Santé Quotidien, votre actualité santé et bien-être

Autriche : mort assistée d’un jeune de 22 ans après un Covid long — un appel à mieux reconnaître l’encéphalomyélite myalgique

Samuel, 22 ans, a choisi le suicide assisté après des mois de souffrances liées à un syndrome de fatigue chronique apparu après un Covid-19. Son cas met en lumière les failles de la prise en charge de l’encéphalomyélite myalgique et relance le débat sur l’aide à mourir pour les malades jeunes.

Samuel, un Autrichien de 22 ans, est mort assisté en février après avoir souffert pendant des mois d’un syndrome de fatigue chronique (encéphalomyélite myalgique, EM/SFC) déclenché, selon son récit, par un Covid-19 contracté en 2024. Son histoire, rapportée par plusieurs médias et relayée par des témoignages publiés sur des forums, a bouleversé l’opinion publique et relancé la discussion sur la reconnaissance et la prise en charge de cette maladie, ainsi que sur l’accès à l’aide à mourir pour des patients jeunes et profondément souffrants.

Un calvaire quotidien

Selon les éléments rendus publics, l’état de Samuel s’est détérioré progressivement après l’infection. Il décrivait une incapacité quasi totale à mener des activités quotidiennes : alité la majeure partie de la journée, intolérant à la lumière et au bruit, ne pouvant ni écouter une conversation ni regarder une vidéo. Son neurologue rapportait qu’il avait « l’impression de brûler et de se noyer en même temps », une formule qui traduit l’intensité et la diversité des symptômes ressentis par certains patients atteints d’EM/SFC.

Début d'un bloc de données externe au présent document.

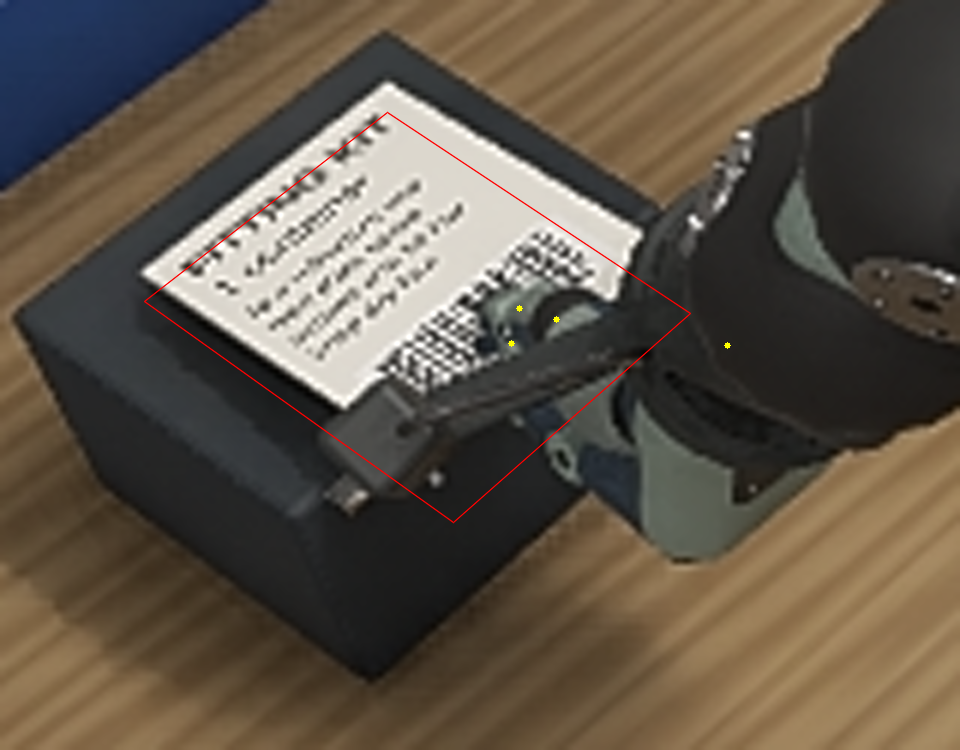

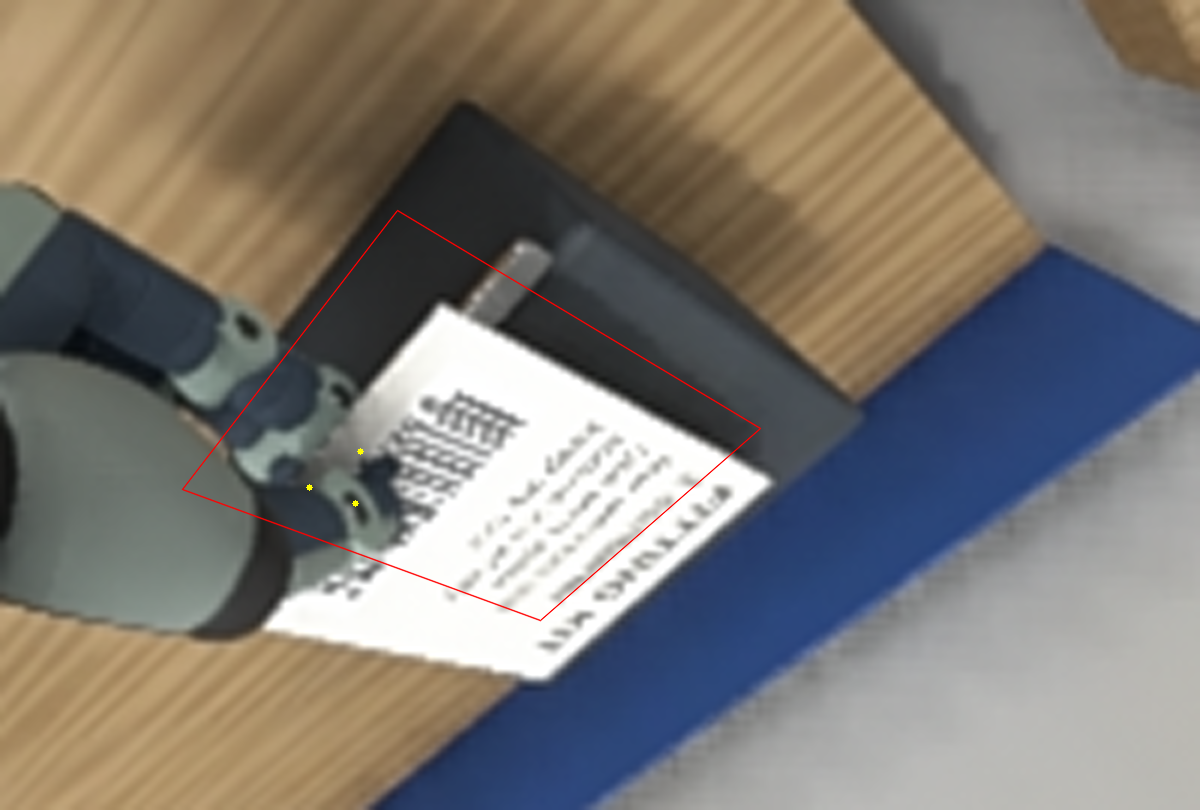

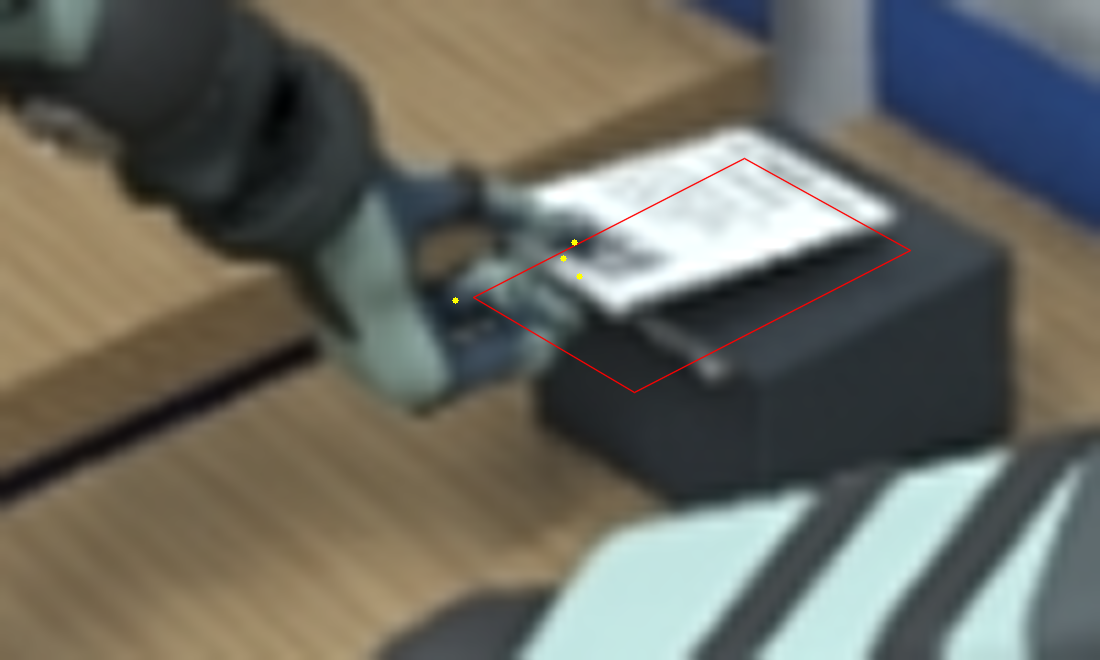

Le syndrome de fatigue chronique se caractérise par une fatigue invalidante, qui ne relève pas d’un simple épuisement et ne disparaît pas au repos. Parmi les signes fréquemment rapportés figurent une aggravation des symptômes après un effort (le « post-exertional malaise »), des troubles cognitifs (souvent appelés « brouillard cognitif »), des douleurs musculaires et articulaires, des troubles du sommeil, ainsi que des hypersensibilités sensorielles — à la lumière, aux sons ou aux stimulations tactiles. Chaque personne vit la maladie différemment, mais l’impact sur la vie sociale, professionnelle et familiale peut être majeur.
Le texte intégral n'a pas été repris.